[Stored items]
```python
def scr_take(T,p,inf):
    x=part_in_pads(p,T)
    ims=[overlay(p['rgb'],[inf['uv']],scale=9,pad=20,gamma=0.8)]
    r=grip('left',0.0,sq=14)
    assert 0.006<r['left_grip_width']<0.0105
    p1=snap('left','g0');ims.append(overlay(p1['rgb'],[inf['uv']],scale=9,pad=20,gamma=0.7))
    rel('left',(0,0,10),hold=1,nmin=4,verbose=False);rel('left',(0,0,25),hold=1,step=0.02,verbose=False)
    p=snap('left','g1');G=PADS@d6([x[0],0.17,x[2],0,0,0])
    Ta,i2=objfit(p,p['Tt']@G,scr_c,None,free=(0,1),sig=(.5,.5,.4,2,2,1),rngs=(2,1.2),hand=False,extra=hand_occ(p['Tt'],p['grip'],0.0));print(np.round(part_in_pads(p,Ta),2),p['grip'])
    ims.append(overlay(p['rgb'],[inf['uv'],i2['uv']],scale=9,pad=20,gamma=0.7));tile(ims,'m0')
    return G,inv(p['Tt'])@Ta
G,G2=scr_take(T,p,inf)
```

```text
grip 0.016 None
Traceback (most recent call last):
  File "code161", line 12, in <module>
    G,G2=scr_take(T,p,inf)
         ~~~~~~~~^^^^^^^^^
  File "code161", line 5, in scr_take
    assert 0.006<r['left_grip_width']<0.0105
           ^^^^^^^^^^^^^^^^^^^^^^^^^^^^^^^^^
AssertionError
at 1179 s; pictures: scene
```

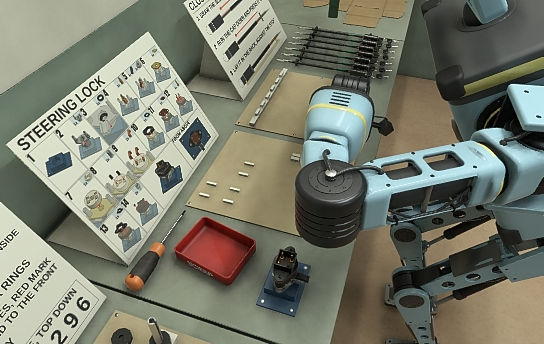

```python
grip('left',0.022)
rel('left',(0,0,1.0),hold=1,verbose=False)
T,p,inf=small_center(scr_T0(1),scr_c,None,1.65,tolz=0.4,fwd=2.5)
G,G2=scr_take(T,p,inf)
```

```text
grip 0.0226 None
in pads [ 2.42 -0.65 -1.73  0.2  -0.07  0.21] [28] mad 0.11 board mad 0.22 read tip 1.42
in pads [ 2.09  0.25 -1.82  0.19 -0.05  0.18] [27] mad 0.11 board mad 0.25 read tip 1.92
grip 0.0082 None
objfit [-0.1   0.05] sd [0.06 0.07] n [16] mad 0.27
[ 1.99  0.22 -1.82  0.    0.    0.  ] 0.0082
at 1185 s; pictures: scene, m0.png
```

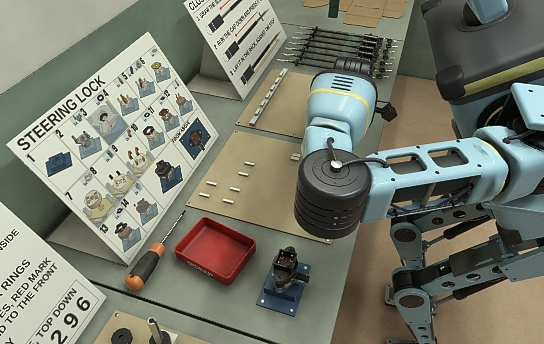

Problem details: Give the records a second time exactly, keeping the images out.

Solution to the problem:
```python
def scr_take(T,p,inf):
    x=part_in_pads(p,T)
    ims=[overlay(p['rgb'],[inf['uv']],scale=9,pad=20,gamma=0.8)]
    r=grip('left',0.0,sq=14)
    assert 0.006<r['left_grip_width']<0.0105
    p1=snap('left','g0');ims.append(overlay(p1['rgb'],[inf['uv']],scale=9,pad=20,gamma=0.7))
    rel('left',(0,0,10),hold=1,nmin=4,verbose=False);rel('left',(0,0,25),hold=1,step=0.02,verbose=False)
    p=snap('left','g1');G=PADS@d6([x[0],0.17,x[2],0,0,0])
    Ta,i2=objfit(p,p['Tt']@G,scr_c,None,free=(0,1),sig=(.5,.5,.4,2,2,1),rngs=(2,1.2),hand=False,extra=hand_occ(p['Tt'],p['grip'],0.0));print(np.round(part_in_pads(p,Ta),2),p['grip'])
    ims.append(overlay(p['rgb'],[inf['uv'],i2['uv']],scale=9,pad=20,gamma=0.7));tile(ims,'m0')
    return G,inv(p['Tt'])@Ta
G,G2=scr_take(T,p,inf)
```

```text
grip 0.016 None
Traceback (most recent call last):
  File "code161", line 12, in <module>
    G,G2=scr_take(T,p,inf)
         ~~~~~~~~^^^^^^^^^
  File "code161", line 5, in scr_take
    assert 0.006<r['left_grip_width']<0.0105
           ^^^^^^^^^^^^^^^^^^^^^^^^^^^^^^^^^
AssertionError
at 1179 s; pictures: scene
```


```python
grip('left',0.022)
rel('left',(0,0,1.0),hold=1,verbose=False)
T,p,inf=small_center(scr_T0(1),scr_c,None,1.65,tolz=0.4,fwd=2.5)
G,G2=scr_take(T,p,inf)
```

```text
grip 0.0226 None
in pads [ 2.42 -0.65 -1.73  0.2  -0.07  0.21] [28] mad 0.11 board mad 0.22 read tip 1.42
in pads [ 2.09  0.25 -1.82  0.19 -0.05  0.18] [27] mad 0.11 board mad 0.25 read tip 1.92
grip 0.0082 None
objfit [-0.1   0.05] sd [0.06 0.07] n [16] mad 0.27
[ 1.99  0.22 -1.82  0.    0.    0.  ] 0.0082
at 1185 s; pictures: scene, m0.png
```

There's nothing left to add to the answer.